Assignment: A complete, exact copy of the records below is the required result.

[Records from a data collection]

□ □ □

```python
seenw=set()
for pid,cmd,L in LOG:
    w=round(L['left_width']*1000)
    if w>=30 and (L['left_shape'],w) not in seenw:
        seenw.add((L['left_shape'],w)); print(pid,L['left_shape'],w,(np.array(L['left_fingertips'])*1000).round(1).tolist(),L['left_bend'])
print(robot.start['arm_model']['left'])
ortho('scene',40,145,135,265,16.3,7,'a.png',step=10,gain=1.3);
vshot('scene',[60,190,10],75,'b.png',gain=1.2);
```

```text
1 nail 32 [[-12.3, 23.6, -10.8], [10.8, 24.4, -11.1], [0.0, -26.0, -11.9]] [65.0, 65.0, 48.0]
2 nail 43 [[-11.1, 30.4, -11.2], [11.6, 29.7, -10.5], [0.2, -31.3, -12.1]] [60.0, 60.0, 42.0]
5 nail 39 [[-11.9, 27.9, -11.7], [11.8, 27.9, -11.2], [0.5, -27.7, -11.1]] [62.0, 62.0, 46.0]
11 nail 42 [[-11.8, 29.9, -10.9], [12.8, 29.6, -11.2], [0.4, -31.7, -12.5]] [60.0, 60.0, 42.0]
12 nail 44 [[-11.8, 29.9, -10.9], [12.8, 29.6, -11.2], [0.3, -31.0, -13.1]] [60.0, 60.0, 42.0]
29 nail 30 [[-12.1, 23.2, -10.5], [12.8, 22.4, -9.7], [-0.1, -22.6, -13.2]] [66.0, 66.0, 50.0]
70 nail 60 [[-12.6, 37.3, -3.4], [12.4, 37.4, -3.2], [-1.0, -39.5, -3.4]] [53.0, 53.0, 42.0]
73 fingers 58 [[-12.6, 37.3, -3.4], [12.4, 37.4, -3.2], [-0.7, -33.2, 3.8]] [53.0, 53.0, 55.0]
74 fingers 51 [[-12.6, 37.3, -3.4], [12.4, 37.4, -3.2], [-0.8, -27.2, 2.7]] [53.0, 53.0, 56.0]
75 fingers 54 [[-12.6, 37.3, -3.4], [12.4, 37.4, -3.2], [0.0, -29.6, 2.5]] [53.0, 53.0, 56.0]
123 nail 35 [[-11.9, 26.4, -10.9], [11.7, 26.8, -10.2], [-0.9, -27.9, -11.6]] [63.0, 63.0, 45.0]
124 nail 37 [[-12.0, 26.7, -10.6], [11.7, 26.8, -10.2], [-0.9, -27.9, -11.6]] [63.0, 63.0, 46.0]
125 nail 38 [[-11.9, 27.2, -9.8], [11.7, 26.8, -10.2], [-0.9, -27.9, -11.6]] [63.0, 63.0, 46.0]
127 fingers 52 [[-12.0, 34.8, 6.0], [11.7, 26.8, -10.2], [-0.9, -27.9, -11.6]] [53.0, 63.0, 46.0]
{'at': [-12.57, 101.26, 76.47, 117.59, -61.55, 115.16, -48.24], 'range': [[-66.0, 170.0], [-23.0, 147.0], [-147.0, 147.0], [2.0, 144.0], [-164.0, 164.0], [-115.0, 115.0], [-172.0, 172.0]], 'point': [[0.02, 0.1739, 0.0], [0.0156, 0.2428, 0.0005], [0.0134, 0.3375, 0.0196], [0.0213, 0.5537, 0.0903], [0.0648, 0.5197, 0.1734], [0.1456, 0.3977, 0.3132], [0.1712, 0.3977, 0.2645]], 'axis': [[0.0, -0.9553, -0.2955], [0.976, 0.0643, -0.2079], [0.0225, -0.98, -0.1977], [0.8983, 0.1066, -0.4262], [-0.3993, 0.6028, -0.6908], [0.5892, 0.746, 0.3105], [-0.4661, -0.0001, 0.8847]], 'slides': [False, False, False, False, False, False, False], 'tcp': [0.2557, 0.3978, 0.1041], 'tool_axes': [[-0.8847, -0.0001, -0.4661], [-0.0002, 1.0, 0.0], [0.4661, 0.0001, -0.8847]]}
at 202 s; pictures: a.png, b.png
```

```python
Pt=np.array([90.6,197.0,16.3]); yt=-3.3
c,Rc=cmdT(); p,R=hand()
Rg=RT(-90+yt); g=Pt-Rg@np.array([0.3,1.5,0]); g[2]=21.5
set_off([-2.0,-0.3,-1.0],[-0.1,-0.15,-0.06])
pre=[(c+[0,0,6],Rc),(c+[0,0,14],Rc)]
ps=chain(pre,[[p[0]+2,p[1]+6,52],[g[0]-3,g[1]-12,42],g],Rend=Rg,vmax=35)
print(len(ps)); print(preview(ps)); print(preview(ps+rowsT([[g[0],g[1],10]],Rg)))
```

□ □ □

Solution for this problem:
```python
seenw=set()
for pid,cmd,L in LOG:
    w=round(L['left_width']*1000)
    if w>=30 and (L['left_shape'],w) not in seenw:
        seenw.add((L['left_shape'],w)); print(pid,L['left_shape'],w,(np.array(L['left_fingertips'])*1000).round(1).tolist(),L['left_bend'])
print(robot.start['arm_model']['left'])
ortho('scene',40,145,135,265,16.3,7,'a.png',step=10,gain=1.3);
vshot('scene',[60,190,10],75,'b.png',gain=1.2);
```

```text
1 nail 32 [[-12.3, 23.6, -10.8], [10.8, 24.4, -11.1], [0.0, -26.0, -11.9]] [65.0, 65.0, 48.0]
2 nail 43 [[-11.1, 30.4, -11.2], [11.6, 29.7, -10.5], [0.2, -31.3, -12.1]] [60.0, 60.0, 42.0]
5 nail 39 [[-11.9, 27.9, -11.7], [11.8, 27.9, -11.2], [0.5, -27.7, -11.1]] [62.0, 62.0, 46.0]
11 nail 42 [[-11.8, 29.9, -10.9], [12.8, 29.6, -11.2], [0.4, -31.7, -12.5]] [60.0, 60.0, 42.0]
12 nail 44 [[-11.8, 29.9, -10.9], [12.8, 29.6, -11.2], [0.3, -31.0, -13.1]] [60.0, 60.0, 42.0]
29 nail 30 [[-12.1, 23.2, -10.5], [12.8, 22.4, -9.7], [-0.1, -22.6, -13.2]] [66.0, 66.0, 50.0]
70 nail 60 [[-12.6, 37.3, -3.4], [12.4, 37.4, -3.2], [-1.0, -39.5, -3.4]] [53.0, 53.0, 42.0]
73 fingers 58 [[-12.6, 37.3, -3.4], [12.4, 37.4, -3.2], [-0.7, -33.2, 3.8]] [53.0, 53.0, 55.0]
74 fingers 51 [[-12.6, 37.3, -3.4], [12.4, 37.4, -3.2], [-0.8, -27.2, 2.7]] [53.0, 53.0, 56.0]
75 fingers 54 [[-12.6, 37.3, -3.4], [12.4, 37.4, -3.2], [0.0, -29.6, 2.5]] [53.0, 53.0, 56.0]
123 nail 35 [[-11.9, 26.4, -10.9], [11.7, 26.8, -10.2], [-0.9, -27.9, -11.6]] [63.0, 63.0, 45.0]
124 nail 37 [[-12.0, 26.7, -10.6], [11.7, 26.8, -10.2], [-0.9, -27.9, -11.6]] [63.0, 63.0, 46.0]
125 nail 38 [[-11.9, 27.2, -9.8], [11.7, 26.8, -10.2], [-0.9, -27.9, -11.6]] [63.0, 63.0, 46.0]
127 fingers 52 [[-12.0, 34.8, 6.0], [11.7, 26.8, -10.2], [-0.9, -27.9, -11.6]] [53.0, 63.0, 46.0]
{'at': [-12.57, 101.26, 76.47, 117.59, -61.55, 115.16, -48.24], 'range': [[-66.0, 170.0], [-23.0, 147.0], [-147.0, 147.0], [2.0, 144.0], [-164.0, 164.0], [-115.0, 115.0], [-172.0, 172.0]], 'point': [[0.02, 0.1739, 0.0], [0.0156, 0.2428, 0.0005], [0.0134, 0.3375, 0.0196], [0.0213, 0.5537, 0.0903], [0.0648, 0.5197, 0.1734], [0.1456, 0.3977, 0.3132], [0.1712, 0.3977, 0.2645]], 'axis': [[0.0, -0.9553, -0.2955], [0.976, 0.0643, -0.2079], [0.0225, -0.98, -0.1977], [0.8983, 0.1066, -0.4262], [-0.3993, 0.6028, -0.6908], [0.5892, 0.746, 0.3105], [-0.4661, -0.0001, 0.8847]], 'slides': [False, False, False, False, False, False, False], 'tcp': [0.2557, 0.3978, 0.1041], 'tool_axes': [[-0.8847, -0.0001, -0.4661], [-0.0002, 1.0, 0.0], [0.4661, 0.0001, -0.8847]]}
at 202 s; pictures: a.png, b.png
```

```python
Pt=np.array([90.6,197.0,16.3]); yt=-3.3
c,Rc=cmdT(); p,R=hand()
Rg=RT(-90+yt); g=Pt-Rg@np.array([0.3,1.5,0]); g[2]=21.5
set_off([-2.0,-0.3,-1.0],[-0.1,-0.15,-0.06])
pre=[(c+[0,0,6],Rc),(c+[0,0,14],Rc)]
ps=chain(pre,[[p[0]+2,p[1]+6,52],[g[0]-3,g[1]-12,42],g],Rend=Rg,vmax=35)
print(len(ps)); print(preview(ps)); print(preview(ps+rowsT([[g[0],g[1],10]],Rg)))
```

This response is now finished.